A más de un año del disparo al fotoperiodista Pablo Grillo durante la represión de Gendarmería a la marcha de jubilados, la jueza María Servini elevó a juicio oral la causa que investiga la responsabilidad del gendarme Héctor Jesús Guerrero. También ordenó extraer testimonios de la causa para continuar la investigación sobre la cadena de mando.
En marzo, la Cámara Federal de Casación Penal ratificó el procesamiento del gendarme que ahora irá a juicio por el delito de lesiones gravísimas durante la represión del 12 de marzo de 2025. La elevación a juicio había sido presentado a principios de mes por la querella, representada por el CELS y la LADH, quienes pidieron que se encuadre la causa bajo los delitos de tentativa de homicidio agravado contra Grillo, y abuso de armas agravado, por otros cinco disparos que realizó de forma prohibida esa jornada.
El gendarme acusado por el disparo había cuestionado el procesamiento. Sin embargo, la Cámara en ese momento rechazó todos los recursos y mandó a "trabar embargo" sobre los bienes y dinero del uniformado, "suficientes hasta cubrir la suma de $ 203 millones". Hoy, la jueza Servini dio por concluida la etapa de instrucción.
El titular de la Fiscalía en lo Criminal y Correccional Federal N°3, Eduardo Taiano, había sostenido en su resolución que Guerrero “representó un peligro concreto para la vida e integridad física de los manifestantes y lesiones gravísimas al reportero gráfico”.
La fiscalía concluyó que “tras una exhaustiva investigación, se verificó que los efectivos policiales habían actuado de manera desproporcionada e irracional”.

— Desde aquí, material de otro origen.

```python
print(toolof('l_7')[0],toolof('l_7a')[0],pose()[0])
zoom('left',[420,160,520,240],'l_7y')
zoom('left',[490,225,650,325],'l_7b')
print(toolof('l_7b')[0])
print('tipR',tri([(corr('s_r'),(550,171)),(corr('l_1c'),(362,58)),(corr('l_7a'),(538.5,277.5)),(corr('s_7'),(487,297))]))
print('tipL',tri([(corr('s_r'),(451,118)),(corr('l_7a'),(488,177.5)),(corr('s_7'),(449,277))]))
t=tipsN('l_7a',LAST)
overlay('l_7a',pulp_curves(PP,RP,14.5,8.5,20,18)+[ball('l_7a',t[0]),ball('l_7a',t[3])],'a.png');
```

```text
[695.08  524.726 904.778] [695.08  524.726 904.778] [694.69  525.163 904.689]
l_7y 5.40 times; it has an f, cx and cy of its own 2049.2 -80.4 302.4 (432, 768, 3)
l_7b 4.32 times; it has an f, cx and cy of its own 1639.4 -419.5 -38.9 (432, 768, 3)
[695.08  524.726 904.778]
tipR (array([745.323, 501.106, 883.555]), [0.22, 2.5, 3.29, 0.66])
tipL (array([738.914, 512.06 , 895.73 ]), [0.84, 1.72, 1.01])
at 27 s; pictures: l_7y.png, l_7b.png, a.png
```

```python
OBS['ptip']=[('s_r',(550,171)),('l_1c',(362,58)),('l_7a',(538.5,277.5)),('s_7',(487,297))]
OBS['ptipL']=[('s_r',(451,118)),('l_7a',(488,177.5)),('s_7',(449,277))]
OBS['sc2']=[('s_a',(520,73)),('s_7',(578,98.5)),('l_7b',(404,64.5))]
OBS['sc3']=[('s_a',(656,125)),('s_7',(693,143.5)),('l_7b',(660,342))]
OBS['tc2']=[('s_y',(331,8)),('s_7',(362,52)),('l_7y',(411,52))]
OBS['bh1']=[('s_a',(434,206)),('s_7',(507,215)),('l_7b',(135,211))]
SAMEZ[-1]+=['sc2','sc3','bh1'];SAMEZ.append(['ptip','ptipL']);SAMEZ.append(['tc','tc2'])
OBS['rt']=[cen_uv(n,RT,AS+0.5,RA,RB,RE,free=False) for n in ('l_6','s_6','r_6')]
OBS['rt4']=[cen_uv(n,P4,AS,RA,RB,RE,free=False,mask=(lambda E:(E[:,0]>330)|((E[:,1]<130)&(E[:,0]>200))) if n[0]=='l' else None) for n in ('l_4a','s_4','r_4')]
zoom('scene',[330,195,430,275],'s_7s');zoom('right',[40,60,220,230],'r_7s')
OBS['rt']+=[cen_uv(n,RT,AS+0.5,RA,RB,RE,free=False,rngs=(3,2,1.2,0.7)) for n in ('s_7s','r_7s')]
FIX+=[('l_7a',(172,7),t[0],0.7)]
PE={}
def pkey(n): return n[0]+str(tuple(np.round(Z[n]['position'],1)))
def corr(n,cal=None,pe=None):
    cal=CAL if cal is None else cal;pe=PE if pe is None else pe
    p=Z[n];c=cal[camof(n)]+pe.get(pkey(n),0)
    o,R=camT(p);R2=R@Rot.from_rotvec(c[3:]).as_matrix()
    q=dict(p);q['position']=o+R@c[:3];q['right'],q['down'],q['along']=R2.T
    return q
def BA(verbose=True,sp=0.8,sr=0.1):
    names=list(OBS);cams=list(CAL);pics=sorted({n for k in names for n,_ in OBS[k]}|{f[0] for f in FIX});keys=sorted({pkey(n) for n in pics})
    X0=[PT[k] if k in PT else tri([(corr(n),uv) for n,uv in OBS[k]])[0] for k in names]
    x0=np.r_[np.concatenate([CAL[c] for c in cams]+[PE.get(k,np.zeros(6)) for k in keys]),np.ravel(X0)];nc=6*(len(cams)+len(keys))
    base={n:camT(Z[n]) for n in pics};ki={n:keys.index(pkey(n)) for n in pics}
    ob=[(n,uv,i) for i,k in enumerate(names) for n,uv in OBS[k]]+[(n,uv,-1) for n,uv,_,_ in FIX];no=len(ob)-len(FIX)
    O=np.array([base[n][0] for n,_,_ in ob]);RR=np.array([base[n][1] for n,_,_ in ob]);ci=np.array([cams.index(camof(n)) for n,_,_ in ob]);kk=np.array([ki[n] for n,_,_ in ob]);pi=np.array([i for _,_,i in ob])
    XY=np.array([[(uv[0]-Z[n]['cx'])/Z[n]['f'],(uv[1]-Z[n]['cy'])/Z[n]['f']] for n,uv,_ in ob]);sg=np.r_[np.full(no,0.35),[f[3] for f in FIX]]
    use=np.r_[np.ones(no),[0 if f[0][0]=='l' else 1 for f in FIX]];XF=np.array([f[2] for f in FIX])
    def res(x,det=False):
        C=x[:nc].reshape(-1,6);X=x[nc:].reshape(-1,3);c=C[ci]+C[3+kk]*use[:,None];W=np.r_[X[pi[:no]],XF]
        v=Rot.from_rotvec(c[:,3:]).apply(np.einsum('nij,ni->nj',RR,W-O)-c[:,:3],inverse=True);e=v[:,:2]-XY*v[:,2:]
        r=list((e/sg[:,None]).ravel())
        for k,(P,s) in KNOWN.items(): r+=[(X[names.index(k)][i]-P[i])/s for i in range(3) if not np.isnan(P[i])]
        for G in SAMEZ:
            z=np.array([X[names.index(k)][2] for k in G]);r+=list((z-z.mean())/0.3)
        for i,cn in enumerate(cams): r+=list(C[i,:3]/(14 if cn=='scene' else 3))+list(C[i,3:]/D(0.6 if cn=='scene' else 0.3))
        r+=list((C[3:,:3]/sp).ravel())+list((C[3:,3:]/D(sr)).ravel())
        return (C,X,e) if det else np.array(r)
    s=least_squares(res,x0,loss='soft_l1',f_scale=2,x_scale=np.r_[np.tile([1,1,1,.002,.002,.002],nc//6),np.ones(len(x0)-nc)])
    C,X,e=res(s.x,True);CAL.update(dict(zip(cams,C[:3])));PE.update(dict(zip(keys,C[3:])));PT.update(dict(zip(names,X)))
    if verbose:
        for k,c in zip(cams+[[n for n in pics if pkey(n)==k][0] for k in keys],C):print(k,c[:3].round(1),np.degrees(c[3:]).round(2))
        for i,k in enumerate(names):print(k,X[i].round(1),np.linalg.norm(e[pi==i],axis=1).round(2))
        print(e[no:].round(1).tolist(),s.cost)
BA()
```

“Esa situación comprendió los disparos efectuados de forma antirreglamentaria por el cabo primero de la Gendarmería Nacional Argentina, Héctor Jesús Guerrero, que le ocasionaron lesiones al fotorreportero Pablo Nahuel Grillo”.
Según recalcó la fiscalía, el gendarme contaba al momento de los hechos con “la formación y capacitación necesaria para aplicar correctamente lo establecido en el manual técnico del arma utilizada y en las normas que regulan el uso de la fuerza en el desempeño de su función”.
“No obstante, ejerció las potestades conferidas debido a su cargo de manera abusiva al efectuar disparos de forma antirreglamentaria (en ángulo horizontal) contra un reportero gráfico que no representaba peligro alguno, y contra manifestantes que tampoco constituían amenaza”, dijo.
Qué pasó con Pablo Grillo
El 12 de marzo de 2025, durante una de las marchas en defensa de los jubilados en las inmediaciones del Congreso, Guerrero se encontraba junto a un camión hidrante de la Policía Federal en la intersección de Hipólito Yrigoyen y Solís cuando efectuó varios disparos con una pistola lanzagases marca “Federal y Halcón”, según la reconstrucción policial.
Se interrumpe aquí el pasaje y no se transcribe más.